While I am proud to say that she and the mother-in-law have come a long way and I have abandoned thoughts of removing her teeth (or at least filing them down), we still have a ways to go. A 6-foot fence has gone a long way toward protecting innocent pedestrians, although there is the occasional security lapse. However, despite efforts to establish her place in the family pecking order, she is still hard-wired to protect the flock at night, even if that means a 4:30 a.m. wake-up call to warn us of the newspaper hitting the lawn. In addition, she is still reduced to a puddle in the blink of an eye, and anyone who dares cross our threshold is greeted with a bum rush and bared teeth

“Have you thought of Prozac?” one trainer inquired after hearing the laundry list of issues.

Did I sound that desperate? Turns out, she was talking about the dog. Seems the same country that brought you “Beverly Hills Chihuahua” has now come up with doggy anti-depressants.

Although I had never really considered my dog to be depressed, she did spend a lot of time on the couch come to think of it. Problem was, I could never get her to talk about her childhood. However, come to find out, not only was Prozac handy as a doggy upper, but also as a doggy downer. And seeing as how we had tried the natural route – citronella spray bark collars and “Herbal Calming Treats” (the whole lot of which was devoured in one rampage, foil bag included) – maybe something a little stronger was in order.

But I couldn’t help but wonder. Was it right to subject an innocent animal to pharmaceuticals? Not to mention the fact that there are people in the world without food or clean water, and here I was buying anti-anxiety medication for my stressed-out dog. And for some strange reason, I couldn’t seem to shake the whole Rosemary Kennedy tragedy.

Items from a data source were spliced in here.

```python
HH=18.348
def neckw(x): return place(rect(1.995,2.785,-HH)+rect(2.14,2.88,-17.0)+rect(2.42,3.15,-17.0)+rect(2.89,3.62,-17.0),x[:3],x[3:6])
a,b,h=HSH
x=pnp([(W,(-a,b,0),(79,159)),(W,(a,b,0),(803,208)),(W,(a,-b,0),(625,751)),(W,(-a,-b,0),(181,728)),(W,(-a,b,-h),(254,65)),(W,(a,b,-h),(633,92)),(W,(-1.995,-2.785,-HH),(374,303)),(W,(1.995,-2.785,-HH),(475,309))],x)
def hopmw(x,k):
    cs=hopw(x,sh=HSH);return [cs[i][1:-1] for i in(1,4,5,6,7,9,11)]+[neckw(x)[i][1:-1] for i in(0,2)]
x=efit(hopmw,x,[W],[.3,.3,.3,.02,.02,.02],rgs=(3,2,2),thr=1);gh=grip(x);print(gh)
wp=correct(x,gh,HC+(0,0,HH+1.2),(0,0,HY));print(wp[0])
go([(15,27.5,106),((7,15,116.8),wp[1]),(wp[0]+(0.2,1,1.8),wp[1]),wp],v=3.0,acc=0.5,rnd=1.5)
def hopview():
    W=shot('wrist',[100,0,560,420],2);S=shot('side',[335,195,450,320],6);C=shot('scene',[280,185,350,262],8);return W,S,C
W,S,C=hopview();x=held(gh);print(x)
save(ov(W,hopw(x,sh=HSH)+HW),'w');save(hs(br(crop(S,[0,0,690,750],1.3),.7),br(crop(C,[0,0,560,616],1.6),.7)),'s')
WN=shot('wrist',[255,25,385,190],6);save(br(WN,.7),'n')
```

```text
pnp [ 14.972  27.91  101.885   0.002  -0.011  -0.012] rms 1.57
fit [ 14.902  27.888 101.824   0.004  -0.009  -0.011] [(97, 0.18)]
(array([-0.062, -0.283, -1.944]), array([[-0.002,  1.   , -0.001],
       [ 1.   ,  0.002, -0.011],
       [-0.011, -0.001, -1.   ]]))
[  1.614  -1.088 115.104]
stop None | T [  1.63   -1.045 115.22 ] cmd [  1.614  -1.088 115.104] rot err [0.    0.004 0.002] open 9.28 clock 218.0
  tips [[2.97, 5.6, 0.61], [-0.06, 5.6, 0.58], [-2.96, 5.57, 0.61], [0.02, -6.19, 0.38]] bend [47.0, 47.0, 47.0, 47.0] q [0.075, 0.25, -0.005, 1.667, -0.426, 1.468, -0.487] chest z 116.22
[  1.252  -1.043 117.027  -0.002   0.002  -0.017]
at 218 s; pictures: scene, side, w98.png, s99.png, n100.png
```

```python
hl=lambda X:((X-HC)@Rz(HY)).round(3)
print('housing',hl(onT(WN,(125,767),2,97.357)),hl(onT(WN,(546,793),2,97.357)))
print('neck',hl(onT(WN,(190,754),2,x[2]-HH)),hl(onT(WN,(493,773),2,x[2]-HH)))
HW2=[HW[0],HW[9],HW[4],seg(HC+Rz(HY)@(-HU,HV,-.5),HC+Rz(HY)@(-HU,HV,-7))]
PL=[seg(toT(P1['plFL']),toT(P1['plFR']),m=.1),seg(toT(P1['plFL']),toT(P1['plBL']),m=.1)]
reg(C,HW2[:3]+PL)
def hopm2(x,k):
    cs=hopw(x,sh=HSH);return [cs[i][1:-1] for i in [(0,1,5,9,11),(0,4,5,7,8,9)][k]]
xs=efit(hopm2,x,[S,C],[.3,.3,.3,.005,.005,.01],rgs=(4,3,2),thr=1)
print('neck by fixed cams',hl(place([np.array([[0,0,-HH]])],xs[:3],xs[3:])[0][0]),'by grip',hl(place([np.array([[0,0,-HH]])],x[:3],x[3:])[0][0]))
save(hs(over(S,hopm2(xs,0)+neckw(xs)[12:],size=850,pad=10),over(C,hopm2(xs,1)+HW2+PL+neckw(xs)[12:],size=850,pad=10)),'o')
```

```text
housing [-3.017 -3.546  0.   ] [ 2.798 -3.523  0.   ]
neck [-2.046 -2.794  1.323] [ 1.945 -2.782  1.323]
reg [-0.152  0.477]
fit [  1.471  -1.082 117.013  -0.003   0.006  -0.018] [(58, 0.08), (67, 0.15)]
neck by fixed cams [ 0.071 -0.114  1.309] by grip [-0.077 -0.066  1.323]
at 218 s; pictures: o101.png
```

But the final straw came when an unmarked envelope arrived in my mailbox. It was a letter informing me that, although neither wind, snow nor sleet could stop the U.S. mail, a 40-pound Aussie shepherd-heeler could. That’s right, I, “Mrs. Betol” (no wonder I’ve never won the Publisher’s Clearinghouse) had landed on a U.S. government watchlist for harboring an animal that interfered with U.S. postal delivery. Seems I had slacked on latching the screen door, and tipped off by the dog down the street, Daisy had given her arch nemesis a run for his life. And until I could guarantee to keep her under wraps, I could pick up my mail in person, at the post office.

And so, after much soul searching, and with the blessing of a sympathetic vet, I decided there might be something to this whole “better living through chemistry” thing. That’s right, I, Mrs. Betol, government blacklister, am the newest member of the Prozac Nation.

OK, so I’ll probably be on file with the feds till the day I die, but at least I’m getting my mail again. And Daisy seems to be adjusting well to her new serotonin levels. Sure, she’ll probably never make friends with the man in blue, but “my project” just might not get the boot after all.